Yes - Met at 18, engaged at 19, married at 20, pregnant now at 24 (we are the same age). I'm aware it hasn't been a long time though and no bambino yet. We do have our disagreements and I am still having stern conversations about him helping with the 'mental load' now in prep for baby coming as I can't/don't want to be doing all that for all our future children as well as the two of us. He listens and is making an effort. He's a great guy and I adore him. I'm definitely the one that is 'hard work' in the relationship - I have Asperger's and an anxiety disorder, and for the first few years of our relationship moderate-severe depression. I often struggle to see what he gets out of our relationship as I often feel like he is the one giving and I am the one taking, particularly in the past when my health was so poor for so long. He is amazing though and I hope he will be the great dad that I think he will be. My family all adore him as well (after my parents & dad's side got over the shock of him being from a different ethnic/cultural/religious background) so I think that's a good sign too.

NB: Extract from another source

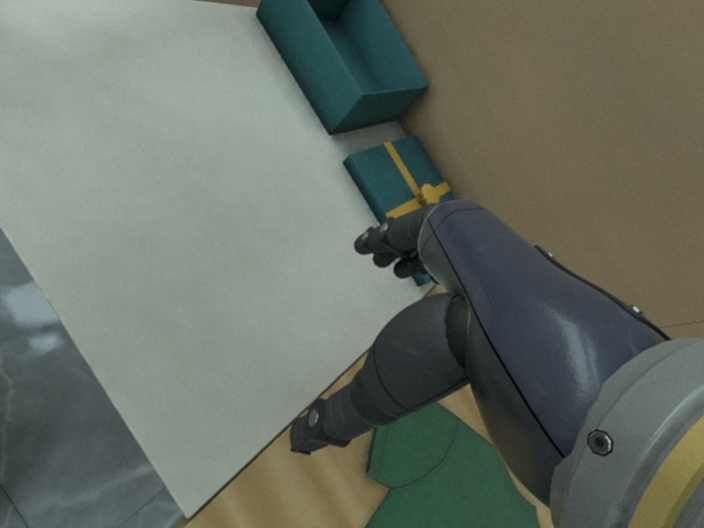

suckonthatmaureen · 10/01/2018 19:43

Yes. In 13 years I've not met a man as wonderful as my husband.

I'm not especially happy at the moment, but that's due to my job.
So I would have chosen a very different path for myself, but taken him with me (and DC's)!

Luckybe40 · 10/01/2018 19:47

No, 2 kids and a business that has to carry a huge debt and the stress has turned him into an unpleasant person who spends all his time analysing spread sheets and treating me like shit has put me off him. Funnily enough before business and DC you couldn’t have found 2 people more lived up. Now I spend a lot of time worrying about the effects of EA on me and my 2 DC and wondering how much longer I can do 120 hour weeks without some sort of serious physical or mental breakdown.

Luckybe40 · 10/01/2018 19:50

It’s really sad because 5 years ago I would have been very much in the yes camp but it’s been hell. And I’m not very impressed with how he’s handled it.